Было очень неприятно наблюдать внимание Лидии к речам Маракуева. Поставив локти на стол, сжимая виски ладонями, она смотрела в круглое лицо студента читающим взглядом, точно в книгу. Клим опасался, что книга интересует ее более, чем следовало бы. Иногда Лидия, слушая рассказы о Софии Перовской, Вере Фигнер, даже раскрывала немножко рот; обнажалась полоска мелких зубов, придавая лицу ее выражение, которое Климу иногда казалось хищным, иногда – неумным.

«Воспитание героинь», – думал он и время от времени находил нужным вставлять в пламенную речь Маракуева охлаждающие фразы.

– Маккавеи погибают не побеждая, а мы должны победить...

Но это ничуть не охлаждало Маракуева, напротив, он вспыхивал еще более ярко.

– Да, победить! – кричал он. – Но – в какой борьбе? В борьбе за пятачок? За то, чтобы люди жили сытее, да?

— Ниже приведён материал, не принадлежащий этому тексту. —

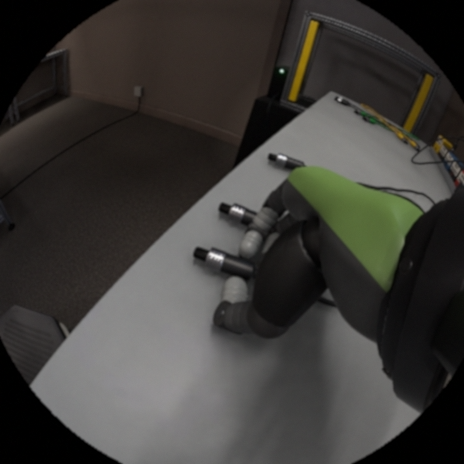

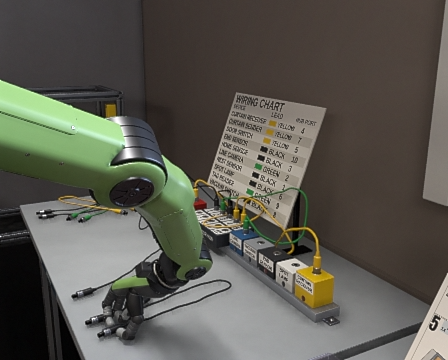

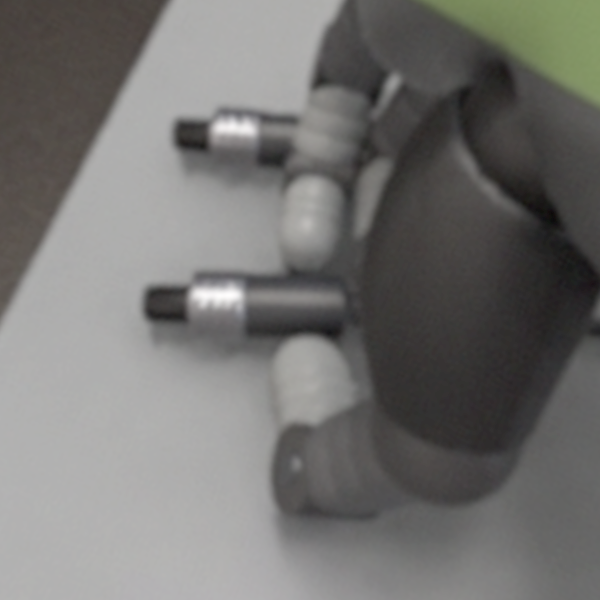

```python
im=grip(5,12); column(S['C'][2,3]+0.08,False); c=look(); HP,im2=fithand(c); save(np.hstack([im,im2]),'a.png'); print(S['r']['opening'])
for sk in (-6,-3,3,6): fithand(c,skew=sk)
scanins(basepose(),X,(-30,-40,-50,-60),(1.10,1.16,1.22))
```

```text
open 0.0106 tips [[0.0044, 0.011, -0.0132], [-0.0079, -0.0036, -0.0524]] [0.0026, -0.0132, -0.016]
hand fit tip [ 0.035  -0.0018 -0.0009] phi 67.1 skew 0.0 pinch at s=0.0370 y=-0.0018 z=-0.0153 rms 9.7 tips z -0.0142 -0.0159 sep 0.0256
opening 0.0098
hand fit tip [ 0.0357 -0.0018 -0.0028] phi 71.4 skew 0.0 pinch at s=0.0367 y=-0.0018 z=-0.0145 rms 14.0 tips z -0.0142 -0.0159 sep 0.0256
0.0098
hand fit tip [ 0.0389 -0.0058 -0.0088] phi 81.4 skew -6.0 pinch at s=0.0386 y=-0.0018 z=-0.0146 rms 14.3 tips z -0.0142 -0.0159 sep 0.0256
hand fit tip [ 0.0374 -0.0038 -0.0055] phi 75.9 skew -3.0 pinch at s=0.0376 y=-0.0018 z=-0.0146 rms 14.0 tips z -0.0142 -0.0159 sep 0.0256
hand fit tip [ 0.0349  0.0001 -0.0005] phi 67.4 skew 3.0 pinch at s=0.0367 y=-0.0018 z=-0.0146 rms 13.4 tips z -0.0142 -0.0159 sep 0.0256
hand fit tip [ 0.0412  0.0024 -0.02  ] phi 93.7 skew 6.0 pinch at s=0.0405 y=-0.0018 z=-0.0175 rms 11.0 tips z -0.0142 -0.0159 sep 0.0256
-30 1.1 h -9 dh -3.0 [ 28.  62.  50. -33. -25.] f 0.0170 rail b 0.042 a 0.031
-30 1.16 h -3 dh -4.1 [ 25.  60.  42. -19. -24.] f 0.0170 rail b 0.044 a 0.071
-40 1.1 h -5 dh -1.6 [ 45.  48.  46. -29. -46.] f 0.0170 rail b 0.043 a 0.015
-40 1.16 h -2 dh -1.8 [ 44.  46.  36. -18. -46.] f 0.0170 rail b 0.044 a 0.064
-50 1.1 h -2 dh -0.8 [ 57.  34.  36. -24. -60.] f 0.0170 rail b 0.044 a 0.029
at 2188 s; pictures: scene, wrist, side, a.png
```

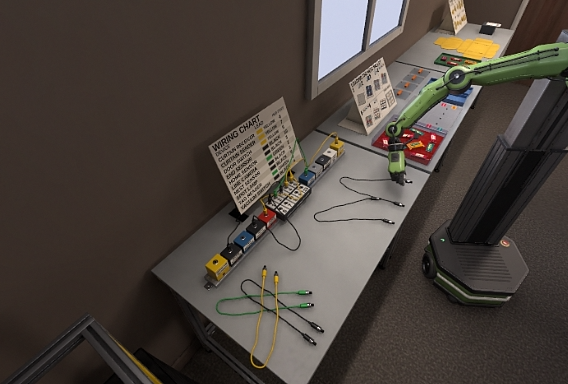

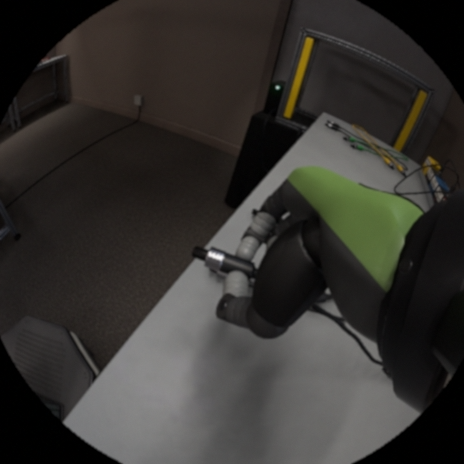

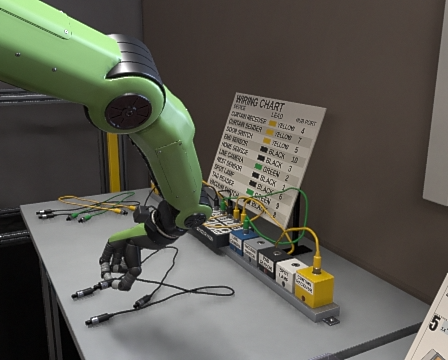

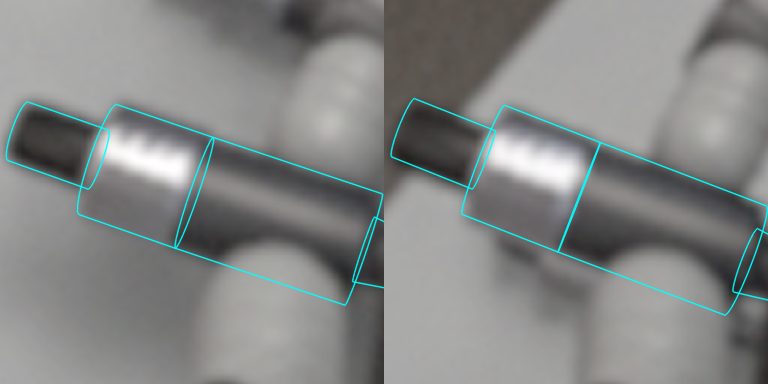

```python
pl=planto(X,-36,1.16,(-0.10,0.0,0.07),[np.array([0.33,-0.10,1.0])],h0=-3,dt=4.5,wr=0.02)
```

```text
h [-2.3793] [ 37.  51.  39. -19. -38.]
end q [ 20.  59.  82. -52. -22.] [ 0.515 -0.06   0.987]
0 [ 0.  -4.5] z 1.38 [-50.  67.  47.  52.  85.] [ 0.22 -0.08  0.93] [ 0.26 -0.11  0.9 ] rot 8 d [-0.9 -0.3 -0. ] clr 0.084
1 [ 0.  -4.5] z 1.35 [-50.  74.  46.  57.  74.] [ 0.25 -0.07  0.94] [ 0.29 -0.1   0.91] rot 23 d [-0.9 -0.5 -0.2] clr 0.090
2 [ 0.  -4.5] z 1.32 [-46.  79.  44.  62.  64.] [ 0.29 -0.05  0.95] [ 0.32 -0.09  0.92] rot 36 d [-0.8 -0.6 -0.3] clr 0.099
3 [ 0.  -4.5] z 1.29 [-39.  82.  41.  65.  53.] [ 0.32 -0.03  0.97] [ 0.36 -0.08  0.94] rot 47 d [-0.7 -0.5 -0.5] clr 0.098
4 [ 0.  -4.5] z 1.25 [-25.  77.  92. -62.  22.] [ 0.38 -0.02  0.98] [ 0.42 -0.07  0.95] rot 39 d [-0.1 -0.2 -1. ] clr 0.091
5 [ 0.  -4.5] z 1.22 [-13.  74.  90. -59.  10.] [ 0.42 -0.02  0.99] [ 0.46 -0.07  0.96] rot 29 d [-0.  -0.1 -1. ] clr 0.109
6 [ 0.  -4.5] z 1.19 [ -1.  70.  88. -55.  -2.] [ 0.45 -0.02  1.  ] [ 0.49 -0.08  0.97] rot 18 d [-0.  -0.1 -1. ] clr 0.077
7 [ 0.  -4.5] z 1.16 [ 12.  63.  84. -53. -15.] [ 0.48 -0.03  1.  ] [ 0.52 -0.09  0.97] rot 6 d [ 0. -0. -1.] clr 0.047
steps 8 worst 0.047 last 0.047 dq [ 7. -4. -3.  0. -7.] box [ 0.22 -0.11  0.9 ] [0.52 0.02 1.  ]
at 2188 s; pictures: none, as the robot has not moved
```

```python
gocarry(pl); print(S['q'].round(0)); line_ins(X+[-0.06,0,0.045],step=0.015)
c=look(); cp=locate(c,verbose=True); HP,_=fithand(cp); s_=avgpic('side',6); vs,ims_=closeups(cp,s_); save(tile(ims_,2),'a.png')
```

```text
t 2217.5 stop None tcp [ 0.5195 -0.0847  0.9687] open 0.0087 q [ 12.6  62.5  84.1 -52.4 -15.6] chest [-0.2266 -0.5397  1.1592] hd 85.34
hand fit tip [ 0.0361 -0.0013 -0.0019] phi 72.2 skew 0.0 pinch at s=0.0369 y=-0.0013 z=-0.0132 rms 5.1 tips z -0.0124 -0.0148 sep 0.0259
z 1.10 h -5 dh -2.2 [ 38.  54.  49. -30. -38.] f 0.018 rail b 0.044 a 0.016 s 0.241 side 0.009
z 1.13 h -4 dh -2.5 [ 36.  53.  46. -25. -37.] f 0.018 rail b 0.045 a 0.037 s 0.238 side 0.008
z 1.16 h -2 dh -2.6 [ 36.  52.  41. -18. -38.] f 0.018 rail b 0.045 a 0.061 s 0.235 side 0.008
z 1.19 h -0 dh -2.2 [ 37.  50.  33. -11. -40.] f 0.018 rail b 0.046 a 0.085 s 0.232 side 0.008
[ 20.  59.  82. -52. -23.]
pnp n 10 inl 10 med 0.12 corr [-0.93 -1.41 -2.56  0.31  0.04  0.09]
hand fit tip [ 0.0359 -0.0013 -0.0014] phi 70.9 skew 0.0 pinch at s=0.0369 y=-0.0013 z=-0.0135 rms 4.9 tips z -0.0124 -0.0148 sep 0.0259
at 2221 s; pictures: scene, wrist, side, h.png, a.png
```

Карающим жестом он указывал девицам на Клима и взрывался, как фейерверк.

– Он – из тех, которые думают, что миром правит только голод, что над нами властвует лишь закон борьбы за кусок хлеба и нет места любви. Материалистам непонятна красота бескорыстного подвига, им смешно святое безумство Дон-Кихота, смешна Прометеева дерзость, украшающая мир.

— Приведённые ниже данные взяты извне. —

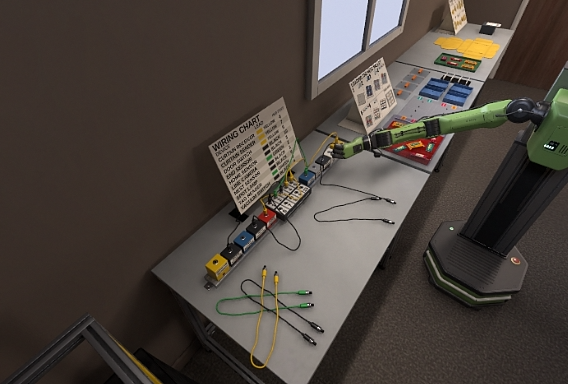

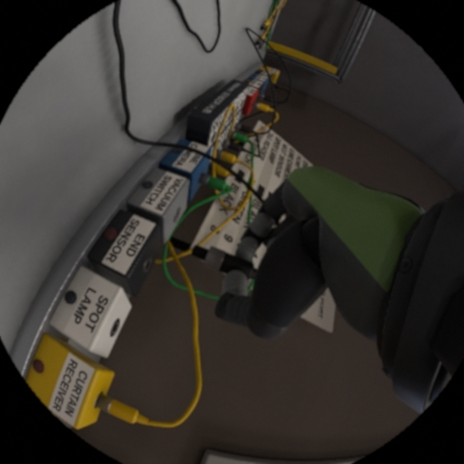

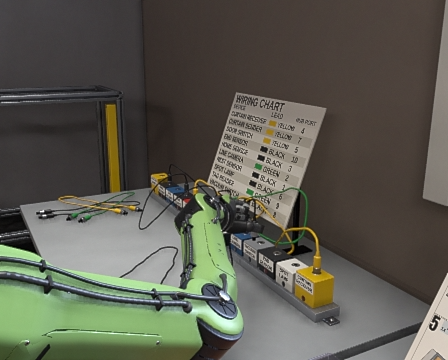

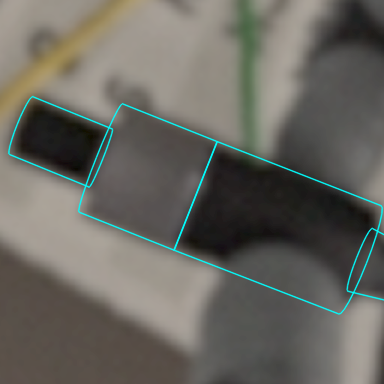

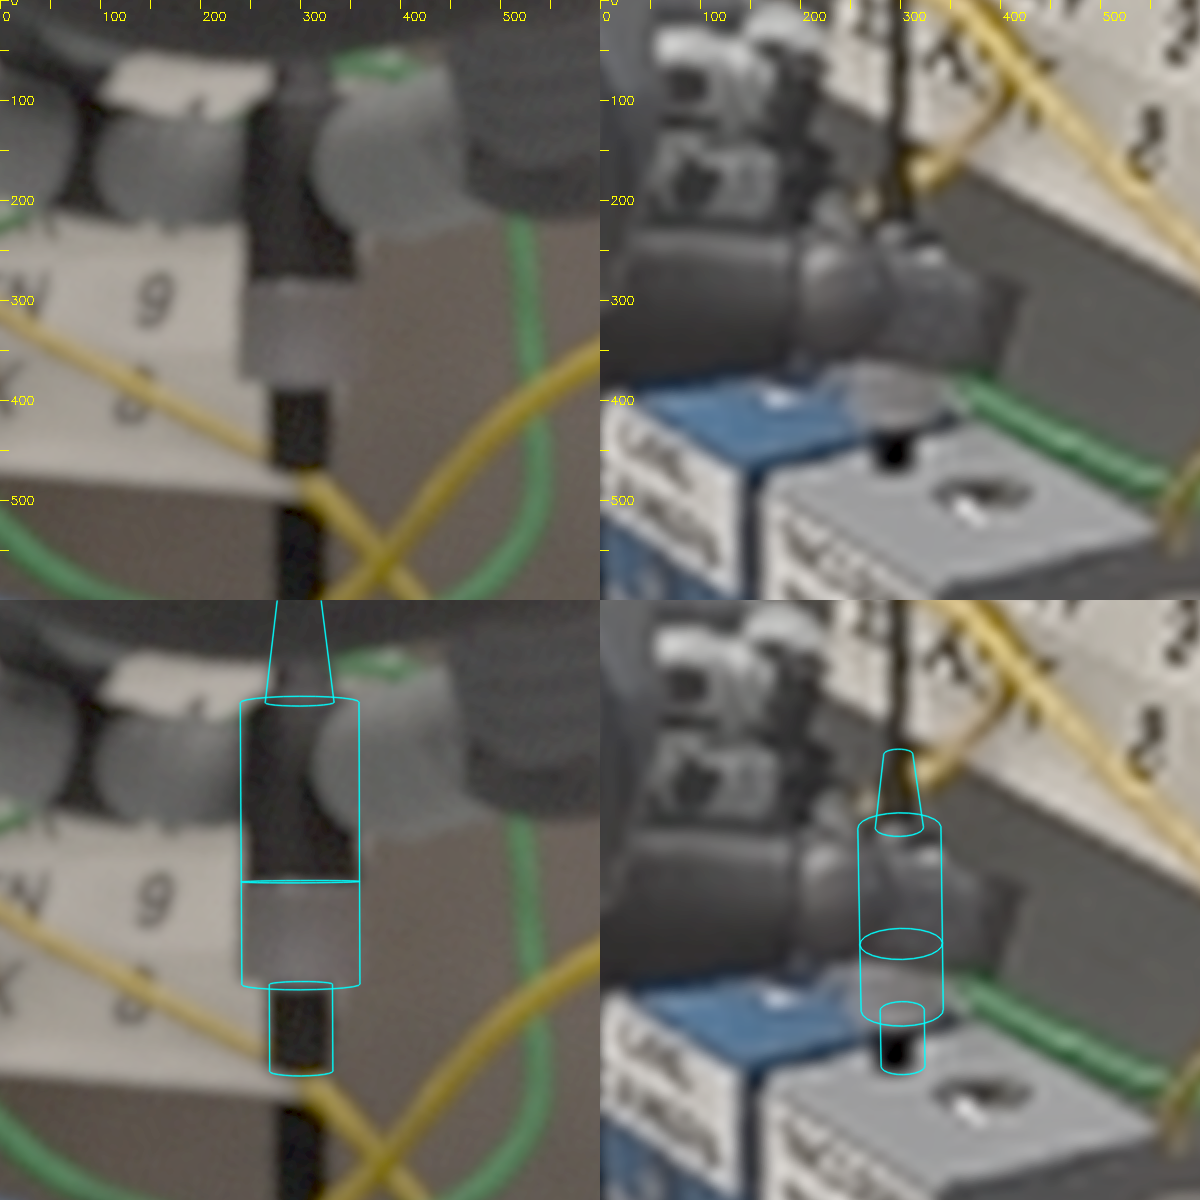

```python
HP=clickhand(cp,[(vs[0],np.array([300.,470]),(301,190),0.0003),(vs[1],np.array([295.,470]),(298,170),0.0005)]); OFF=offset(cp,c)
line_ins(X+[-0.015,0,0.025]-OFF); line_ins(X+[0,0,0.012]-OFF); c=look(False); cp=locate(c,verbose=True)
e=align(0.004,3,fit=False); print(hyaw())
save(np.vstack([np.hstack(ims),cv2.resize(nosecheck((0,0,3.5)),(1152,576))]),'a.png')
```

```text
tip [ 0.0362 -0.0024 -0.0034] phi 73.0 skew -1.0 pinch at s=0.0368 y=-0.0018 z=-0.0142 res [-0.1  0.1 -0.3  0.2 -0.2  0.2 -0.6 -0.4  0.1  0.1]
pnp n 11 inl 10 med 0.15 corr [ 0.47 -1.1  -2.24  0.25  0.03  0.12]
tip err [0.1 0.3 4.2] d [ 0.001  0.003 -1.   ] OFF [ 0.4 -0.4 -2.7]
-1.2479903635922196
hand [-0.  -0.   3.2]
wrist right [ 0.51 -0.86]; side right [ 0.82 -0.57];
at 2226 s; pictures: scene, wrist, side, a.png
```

Лирический тенор Маракуева раздражающе подвывал, произнося имена Фра-Дольчино, Яна Гуса, Мазаниелло.

– Герострата не забудьте, – сердито сказал Самгин.

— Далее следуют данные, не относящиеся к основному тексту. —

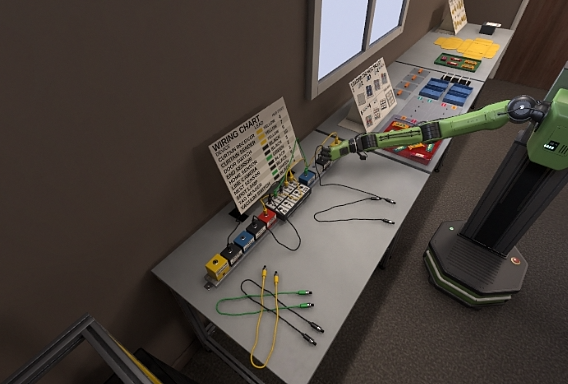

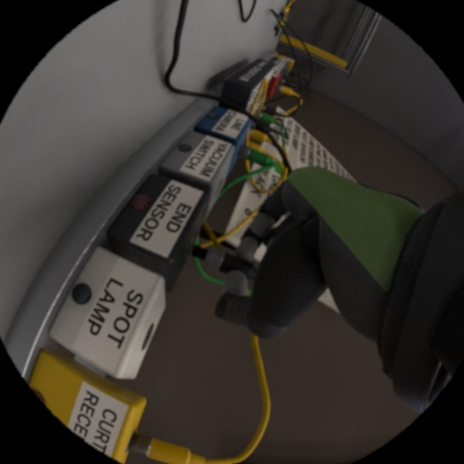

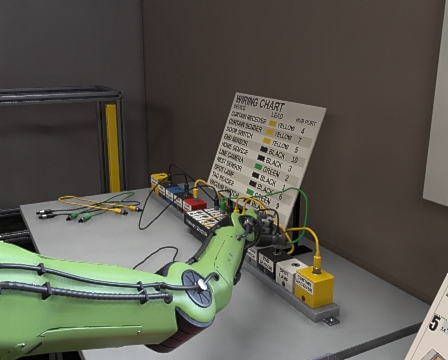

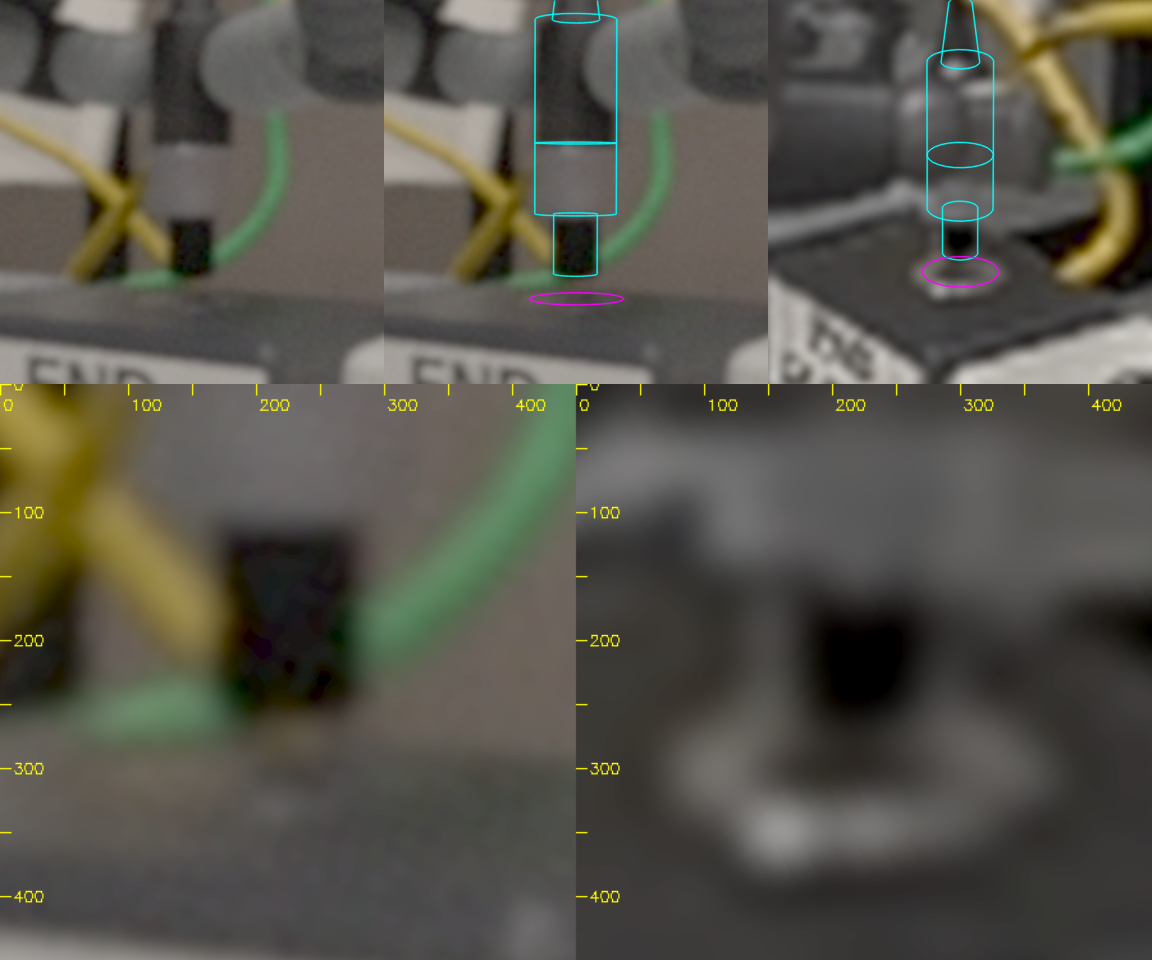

Как нередко бывало с ним, он сказал это неожиданно для себя и – удивился, перестал слушать возмущенные крики противника.

«А что, если всем этим прославленным безумцам не чужд геростратизм? – задумался он. – Может быть, многие разрушают храмы только для того, чтоб на развалинах их утвердить свое имя? Конечно, есть и разрушающие храмы для того, чтоб – как Христос – в три дня создать его. Но – не создают».

Маракуев кричал:

– Вы бы послушали, как и что говорит рабочий, которого – помните? – мы встретили...

– Помню, – сказал Клим, – это, когда вы... Покраснев до ушей, Маракуев подскочил на стуле:

– Да, именно! Когда я плакал, да! Вы, может быть, думаете, что я стыжусь этих слез? Вы плохо думаете.

– Что ж делать? – возразил Клим, пожимая плечами. – Я ведь и не пытаюсь щеголять моими мыслями...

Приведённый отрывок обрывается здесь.